Я обнял ее покрепче, пробормотав:
— Глупышка, я же только тебя люблю.
Хотя, говоря это, я и не чувствовал к ней какой-то особой любви. Лично я не выбирал ее для себя в качестве супруги. Просто за это время уже привык к Аллочке, притерпелся к ней, принимая тот факт, что эта молодая женщина довольно посредственной внешности на мой вкус, хотя и достаточно симпатичная, наверное, для кого-нибудь, но без утонченных черт, неухоженная и без отблесков страсти в глазах, мало напоминающая тот романтический идеал женственности, который я бы хотел видеть перед собой каждый день, теперь, по воле судьбы, моя законная жена. Да и ее ребенок тоже, получается, моей крови, наследник товарища Менжинского, как ни крути. А, поскольку я полностью заместил собой Менжинского, то все это подразумевало мою ответственность по отношению к ним. Я должен был с этого момента по-настоящему заботиться о жене и сыне, и нести этот крест судьбы независимо от своих желаний. Ведь прежнего Вячеслава больше не было. Так кто же о них теперь позаботится, кроме меня? И лишь обостренное чувство долга заставляло меня принять эту новую ситуацию так, как есть.
Пару часов до времени, назначенного мне Сталиным, я решил провести с пользой. Сначала я позвонил Трилиссеру по «вертушке» с номеронабирателем. Подобный телефонный аппарат фирмы «Сименс», соединенный с автоматической телефонной станцией тоже импортного производства, в это время считался высшим пилотажем технической мысли инженеров-связистов.
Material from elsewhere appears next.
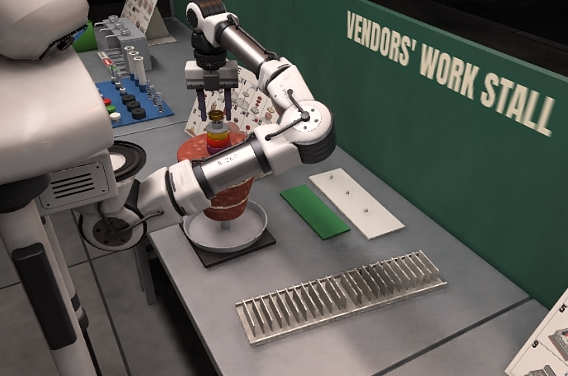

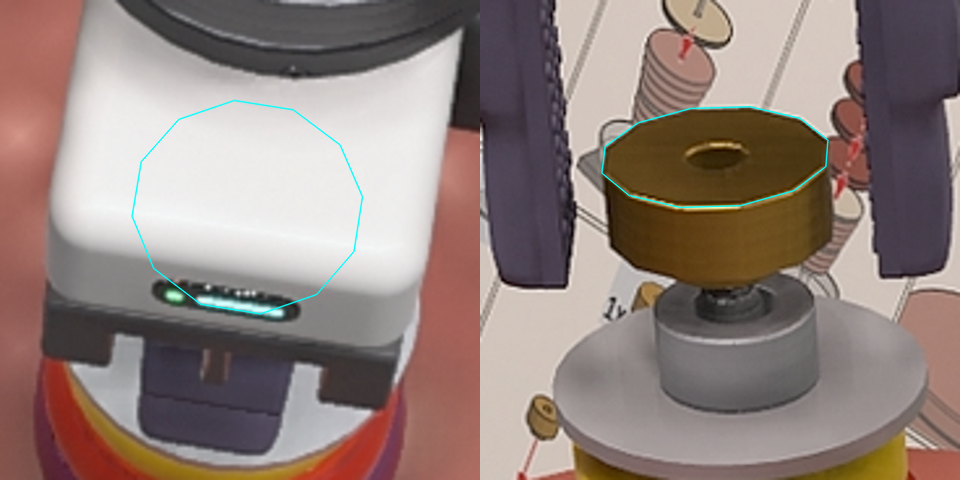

Я еще на прошлой неделе приказал сразу после покушения на себя заменить все свои телефоны, как и главные телефоны нашей конторы, на подобные. Ведь они работали в обход телефонисток, соединяя абонентов напрямую с помощью специальных реле-шагоискателей так, что ни одна ушлая телефонистка подслушать не могла.
Чтобы сделать связь еще более надежной, я распорядился начать внедрение высокочастотной телефонной связи (ВЧ) в органах ОГПУ прямо сейчас, то есть на пару лет раньше, чем это начали делать в прежней истории. И чего тянуть с этим? Ведь первая советская аппаратура ВЧ-связи успешно прошла испытания еще в 1925 году на Ленинградской научно-испытательной станции. А уже на следующий год связь ВЧ была опробована на практике, и протянута линия от Ленинграда в Бологое.
По телефону я выслушал отчет своего заместителя про его общение с Ежовым и про другие текущие дела ОГПУ, а потом начал разбирать в кабинете записи Вячеслава. Вот только тут же обнаружилось, что иностранные языки я без него все-таки понимаю плохо. Хотя не все оказалось безнадежно. Какие-то крупицы от способностей полиглота, которыми обладал прежний хозяин тела, во мне все-таки остались. Вот только предстояло, напрягая память и роясь где-то в ее глубинах, оставшихся от личности Вячеслава, восстанавливать значения каждого написанного иностранного слова. А много чего из своих записей прежний Менжинский, оказывается, делал на польском языке! И это сильно затрудняло для меня чтение тех материалов, которые он оставил мне в наследство. Ведь, фактически, мне предстояло заново восстанавливать навыки владения языками почти с нуля из тех крупиц смыслов, которые еще не испарились из нейронных связей в моем мозгу, который, как и все тело, достался мне в наследство столь необычным образом для единоличного пользования. Хорошо еще, что у этого мозга базовые способности к языкам уже, как говорили программисты в двадцать первом веке, входили в прошивку по умолчанию.